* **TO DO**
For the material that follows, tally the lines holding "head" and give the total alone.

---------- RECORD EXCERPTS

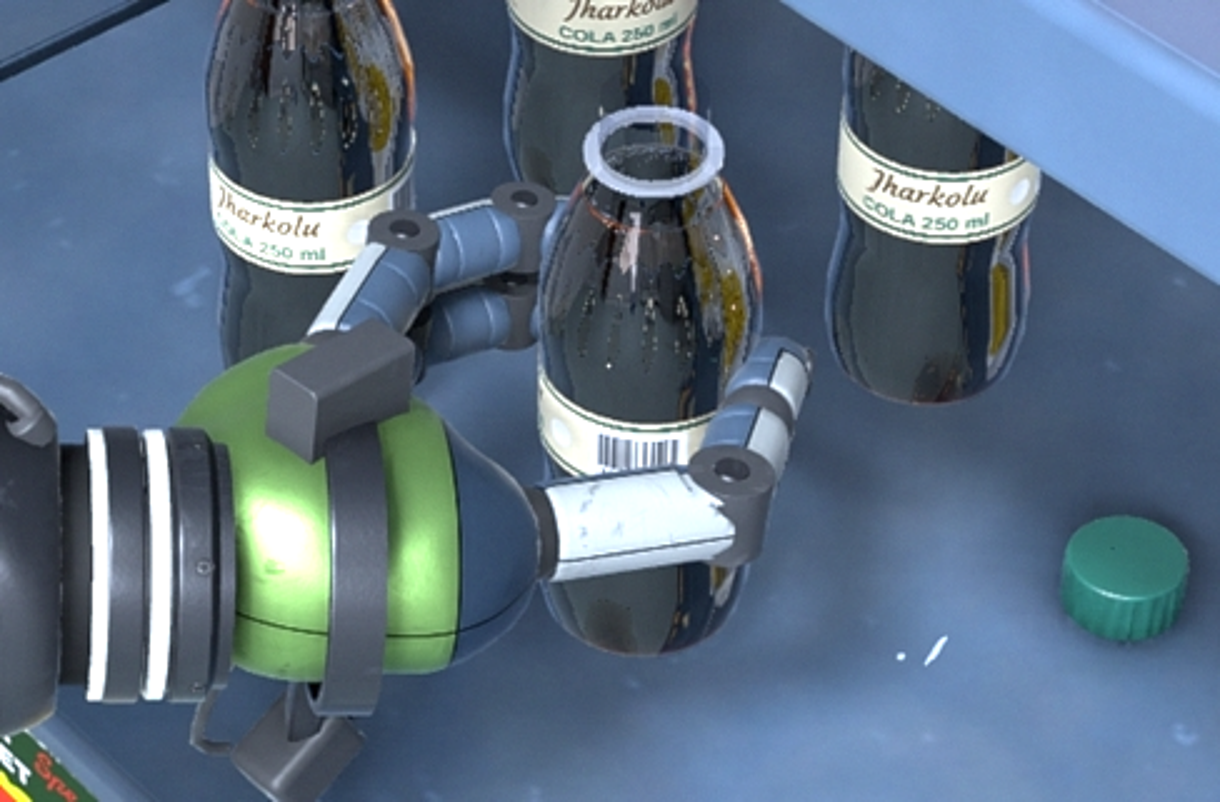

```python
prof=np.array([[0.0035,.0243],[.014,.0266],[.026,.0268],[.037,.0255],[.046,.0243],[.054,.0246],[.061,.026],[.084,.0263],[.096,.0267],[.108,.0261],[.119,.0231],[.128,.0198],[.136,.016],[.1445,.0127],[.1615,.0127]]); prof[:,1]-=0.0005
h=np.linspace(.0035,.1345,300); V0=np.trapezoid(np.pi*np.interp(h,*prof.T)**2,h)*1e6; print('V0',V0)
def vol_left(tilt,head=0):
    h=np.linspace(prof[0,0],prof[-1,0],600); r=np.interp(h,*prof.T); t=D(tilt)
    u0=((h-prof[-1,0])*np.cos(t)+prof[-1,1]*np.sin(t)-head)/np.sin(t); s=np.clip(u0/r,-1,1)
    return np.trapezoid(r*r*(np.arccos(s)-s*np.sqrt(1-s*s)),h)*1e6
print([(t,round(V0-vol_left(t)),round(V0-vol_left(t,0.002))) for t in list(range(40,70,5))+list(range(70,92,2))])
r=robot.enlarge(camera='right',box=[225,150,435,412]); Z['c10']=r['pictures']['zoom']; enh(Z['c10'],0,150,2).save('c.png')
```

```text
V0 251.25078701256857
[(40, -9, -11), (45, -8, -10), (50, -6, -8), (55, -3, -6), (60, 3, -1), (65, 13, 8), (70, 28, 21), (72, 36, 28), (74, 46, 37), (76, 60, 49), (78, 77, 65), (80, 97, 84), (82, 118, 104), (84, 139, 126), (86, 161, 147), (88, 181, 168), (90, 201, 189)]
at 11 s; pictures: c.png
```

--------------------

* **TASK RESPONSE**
2